Kemudian diduga ada pembiaran oleh Bawaslu Kabupaten Wakatobi beserta jajaran di bawahnya, semata-mata demi sebesar-besarnya memperbanyak perolehan suara salah satu paslon.
Pemohon juga mempersoalkan tindakan termohon yang tidak dapat mempertanggungjawabkan surat suara pemilih DPPh dan DPTb yang terbukti tidak memenuhi syarat serta intimidasi dan ancaman kekerasan kepada pendukung pemohon yang dilakukan oleh tim dan/atau pendukung pihak terkait.
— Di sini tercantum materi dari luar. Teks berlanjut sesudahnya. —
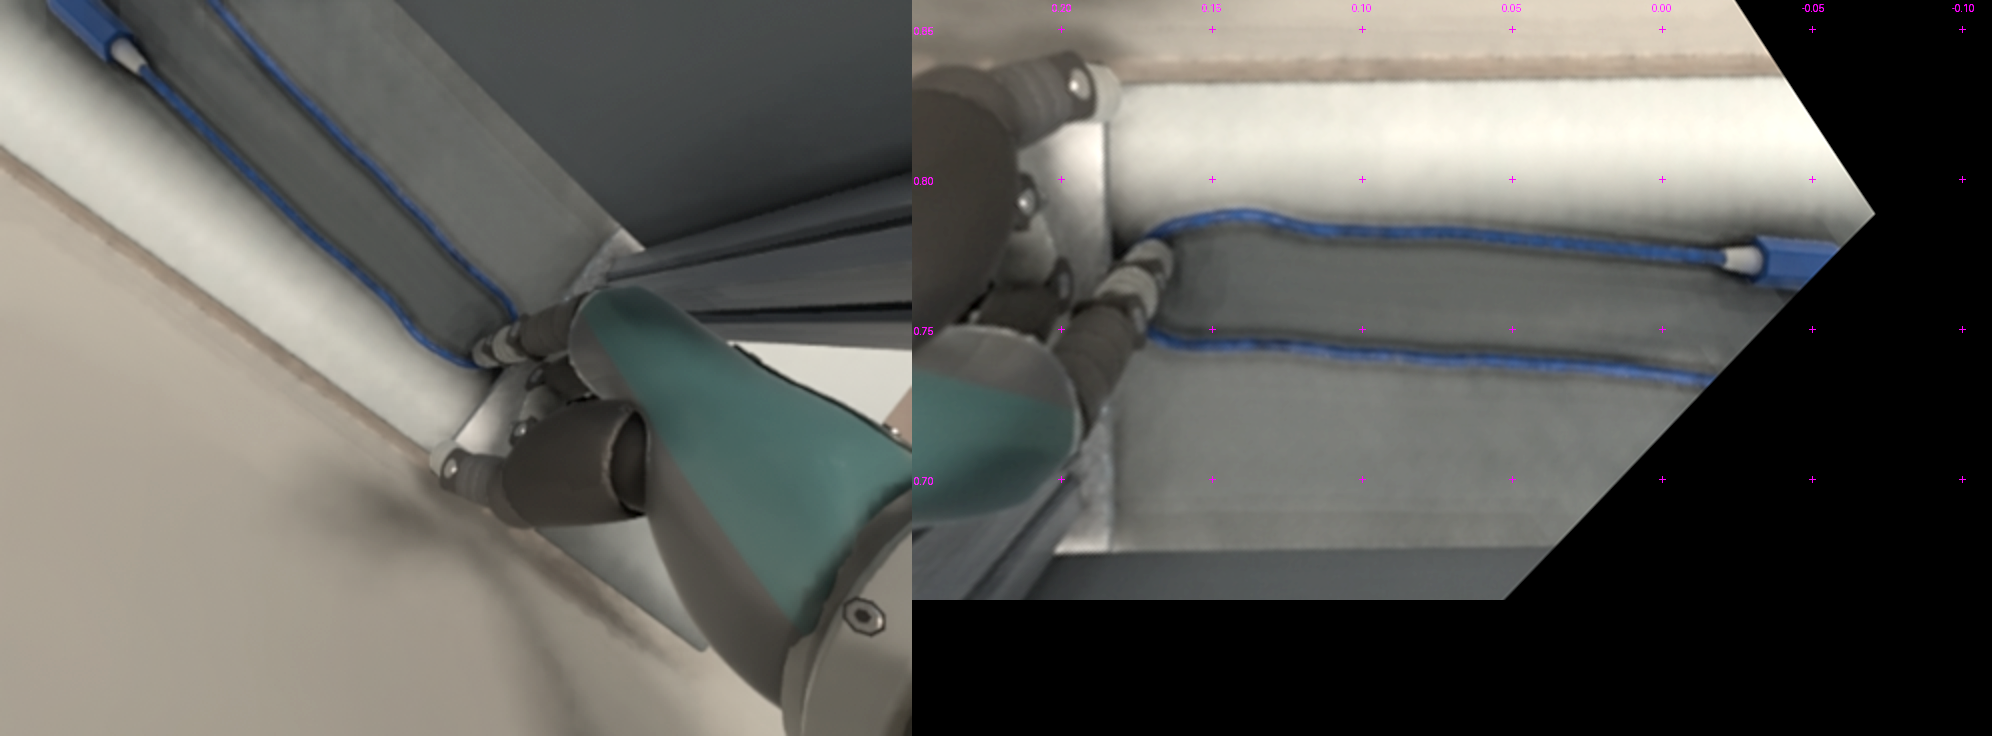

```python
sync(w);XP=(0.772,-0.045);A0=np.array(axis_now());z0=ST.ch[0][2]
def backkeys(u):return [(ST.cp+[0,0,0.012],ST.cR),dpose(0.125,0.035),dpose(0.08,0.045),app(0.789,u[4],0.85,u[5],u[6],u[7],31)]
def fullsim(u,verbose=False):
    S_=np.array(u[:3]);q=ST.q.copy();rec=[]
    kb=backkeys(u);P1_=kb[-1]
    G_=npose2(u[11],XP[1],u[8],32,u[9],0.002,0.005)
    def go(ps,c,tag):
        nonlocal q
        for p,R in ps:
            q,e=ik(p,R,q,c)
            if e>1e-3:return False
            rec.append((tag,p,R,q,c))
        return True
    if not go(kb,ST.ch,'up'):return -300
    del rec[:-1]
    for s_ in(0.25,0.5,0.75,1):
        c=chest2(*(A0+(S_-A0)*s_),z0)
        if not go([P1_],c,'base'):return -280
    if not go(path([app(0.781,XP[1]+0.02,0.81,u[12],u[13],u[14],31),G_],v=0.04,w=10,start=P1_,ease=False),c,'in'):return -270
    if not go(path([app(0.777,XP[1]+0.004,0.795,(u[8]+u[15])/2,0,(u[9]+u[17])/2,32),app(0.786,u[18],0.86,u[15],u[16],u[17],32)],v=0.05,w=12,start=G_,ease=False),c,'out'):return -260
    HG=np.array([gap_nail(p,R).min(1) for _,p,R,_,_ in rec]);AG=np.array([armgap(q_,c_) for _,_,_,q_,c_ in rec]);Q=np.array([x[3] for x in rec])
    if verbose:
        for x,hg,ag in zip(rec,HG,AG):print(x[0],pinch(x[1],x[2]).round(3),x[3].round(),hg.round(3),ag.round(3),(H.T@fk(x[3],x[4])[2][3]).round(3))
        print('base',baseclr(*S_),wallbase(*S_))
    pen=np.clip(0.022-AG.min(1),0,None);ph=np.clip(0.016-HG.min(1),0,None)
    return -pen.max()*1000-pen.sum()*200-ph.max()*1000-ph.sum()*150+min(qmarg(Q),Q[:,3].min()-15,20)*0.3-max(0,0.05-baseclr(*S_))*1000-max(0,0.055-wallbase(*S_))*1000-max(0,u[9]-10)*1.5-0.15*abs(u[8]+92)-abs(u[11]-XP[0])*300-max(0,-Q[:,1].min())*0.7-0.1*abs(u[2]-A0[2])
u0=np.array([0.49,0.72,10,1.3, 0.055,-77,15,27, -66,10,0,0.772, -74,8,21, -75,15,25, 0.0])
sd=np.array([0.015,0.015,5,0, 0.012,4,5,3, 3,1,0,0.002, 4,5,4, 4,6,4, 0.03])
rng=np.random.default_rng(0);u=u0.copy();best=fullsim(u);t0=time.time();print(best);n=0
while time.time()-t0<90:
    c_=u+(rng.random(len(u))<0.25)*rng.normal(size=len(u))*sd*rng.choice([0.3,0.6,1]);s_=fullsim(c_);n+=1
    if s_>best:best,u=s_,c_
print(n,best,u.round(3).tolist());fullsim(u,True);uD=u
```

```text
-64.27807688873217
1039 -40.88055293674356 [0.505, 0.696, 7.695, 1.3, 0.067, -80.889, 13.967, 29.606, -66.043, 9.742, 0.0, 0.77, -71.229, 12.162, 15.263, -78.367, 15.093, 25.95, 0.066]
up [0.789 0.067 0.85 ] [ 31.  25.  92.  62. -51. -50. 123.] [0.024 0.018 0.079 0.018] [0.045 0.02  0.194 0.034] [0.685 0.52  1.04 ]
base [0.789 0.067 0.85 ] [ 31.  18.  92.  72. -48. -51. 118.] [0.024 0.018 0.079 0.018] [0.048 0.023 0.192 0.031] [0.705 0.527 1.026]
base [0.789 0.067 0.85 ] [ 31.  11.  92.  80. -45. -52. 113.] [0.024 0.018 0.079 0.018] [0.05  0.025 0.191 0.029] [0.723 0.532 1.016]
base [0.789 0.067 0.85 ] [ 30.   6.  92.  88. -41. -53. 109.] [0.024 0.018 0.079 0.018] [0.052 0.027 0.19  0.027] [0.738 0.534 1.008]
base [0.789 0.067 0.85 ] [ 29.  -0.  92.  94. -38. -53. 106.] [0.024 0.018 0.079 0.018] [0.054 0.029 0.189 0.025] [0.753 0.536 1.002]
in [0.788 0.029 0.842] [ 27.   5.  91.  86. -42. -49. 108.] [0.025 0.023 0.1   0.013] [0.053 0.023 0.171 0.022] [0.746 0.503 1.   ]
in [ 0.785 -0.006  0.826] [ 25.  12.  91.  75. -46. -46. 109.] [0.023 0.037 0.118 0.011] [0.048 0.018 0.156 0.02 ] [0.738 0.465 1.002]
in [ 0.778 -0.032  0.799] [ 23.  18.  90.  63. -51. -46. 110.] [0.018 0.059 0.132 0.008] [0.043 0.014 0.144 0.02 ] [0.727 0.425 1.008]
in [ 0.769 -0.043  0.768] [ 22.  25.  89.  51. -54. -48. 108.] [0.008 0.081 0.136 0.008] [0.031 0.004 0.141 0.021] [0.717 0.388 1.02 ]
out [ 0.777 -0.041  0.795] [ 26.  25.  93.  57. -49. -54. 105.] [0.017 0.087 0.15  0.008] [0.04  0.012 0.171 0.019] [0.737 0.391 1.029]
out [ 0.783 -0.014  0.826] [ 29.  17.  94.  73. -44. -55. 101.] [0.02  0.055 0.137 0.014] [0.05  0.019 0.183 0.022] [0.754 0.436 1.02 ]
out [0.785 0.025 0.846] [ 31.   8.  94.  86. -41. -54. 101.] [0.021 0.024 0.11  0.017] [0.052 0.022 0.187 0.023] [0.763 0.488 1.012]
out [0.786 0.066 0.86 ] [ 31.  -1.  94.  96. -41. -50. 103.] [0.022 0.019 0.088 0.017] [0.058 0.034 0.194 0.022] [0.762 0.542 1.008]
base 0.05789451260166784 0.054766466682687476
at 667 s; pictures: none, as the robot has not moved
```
Dalam Petitumnya, pemohon menyampaikan agar Mahkamah mengabulkan permohonan pemohon untuk seluruhnya dan membatalkan Keputusan Komisi Pemilihan Umum Kabupaten Wakatobi Nomor 326/PL.02.6-Kpt/7407/KPU-Kab/XII/2020 tentang Penetapan Rekapitulasi Hasil Penghitungan Perolehan Suara dan Hasil Pemilihan Bupati dan Wakil Bupati Wakatobi Tahun 2020 tanggal 16 Desember 2020 serta memerintahkan Termohon untuk melakukan pemungutan suara ulang (PSU) di 240 TPS yang tersebar di 95 desa/kelurahan dan di delapan kecamatan.